Captain are a British alternative rock band from London, England, who formed in 2004. Influenced by groups such as The Smashing Pumpkins, The Beach Boys, My Bloody Valentine and The Cure, their music has also been compared by critics to Prefab Sprout, The Beautiful South and Deacon Blue. The band initially signed a recording contract with At Large Records and released their debut single "Frontline" with that label in December 2005. Soon after, the group signed to EMI Records and achieved minor success in 2006 with their singles "Broke" and "Glorious", which reached numbers 34 and 30 on the UK Singles Chart respectively. Their Trevor Horn produced debut album, This Is Hazelville, was released on 14 August 2006 and reached number 23 on the UK Albums Chart.

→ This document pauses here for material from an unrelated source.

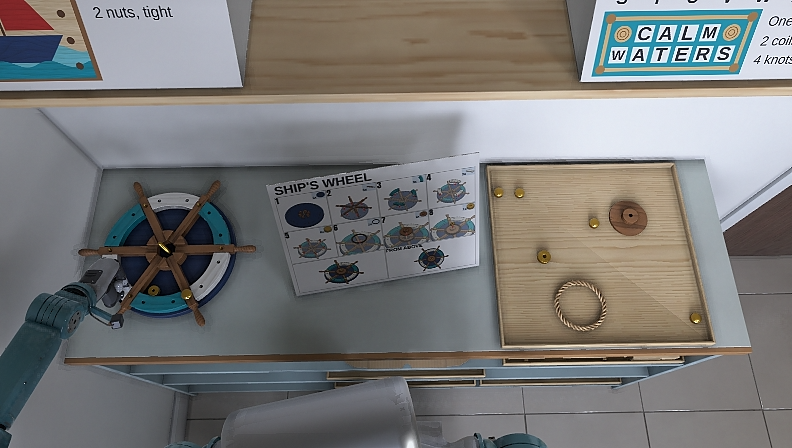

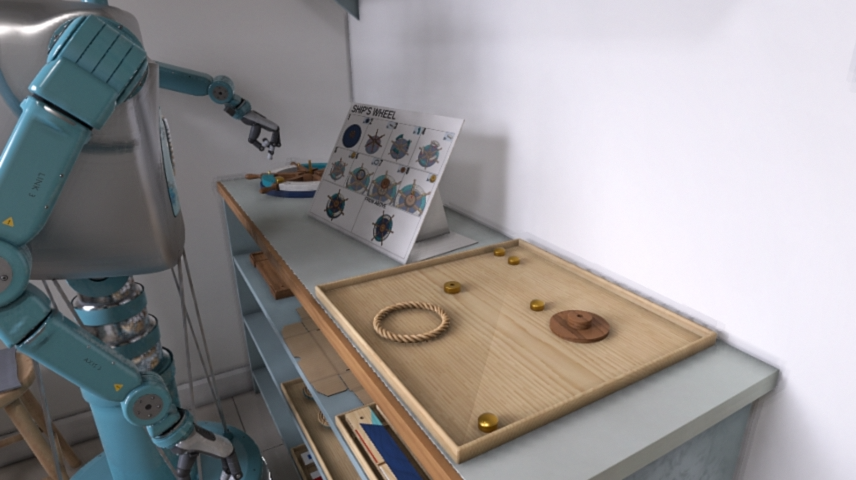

On 5 May 2008, Captain released "Keep an Open Mind" as the lead single from their forthcoming second album, Distraction, which had a tentative release date of July 2008. But before it could be released, the band were dropped by EMI (along with many other acts on its roster) as a part of a restructuring plan following the company's purchase by the private equity firm, Terrafirma.

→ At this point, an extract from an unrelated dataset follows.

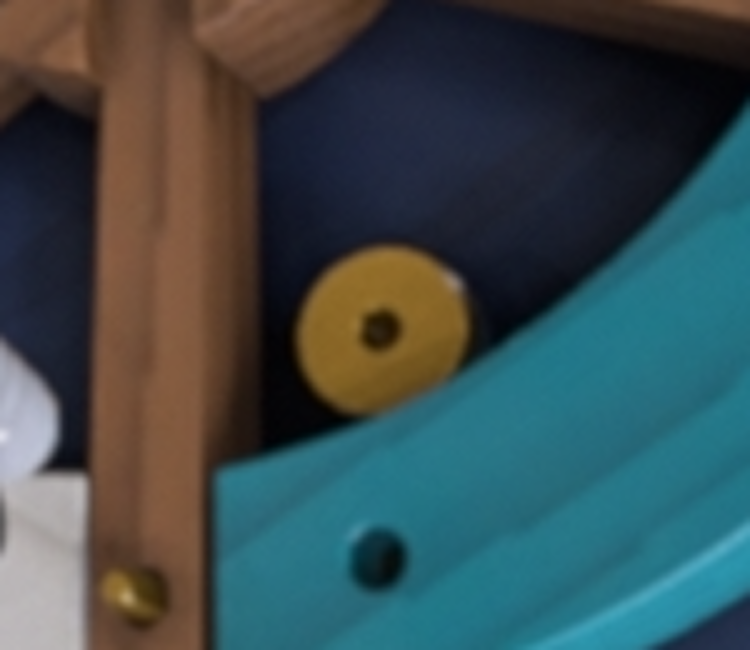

Captain never split up, but chose to work on other projects to keep their enthusiasm for music. Singer/guitarist Rik Flynn and drummer Reuben Humphries formed a new band called More Diamonds, while bassist Alex Yeoman and keyboardist/singer Clare Szembek went on to form the group Misdirectors.

The band have discussed making a new record for some time but never had the opportunity due to many differing work commitments. They planned to release a second album in 2012.

Throughout 2012 and 2013, Captain recorded some tracks at Half-Ton Studios in Cambridge. In March 2014, Captain posted some videos of new songs (including a cover of The Lotus Eaters' "The First Picture of You") on their Facebook page.

Lead guitarist, Mario Athanasiou, died in early 2016.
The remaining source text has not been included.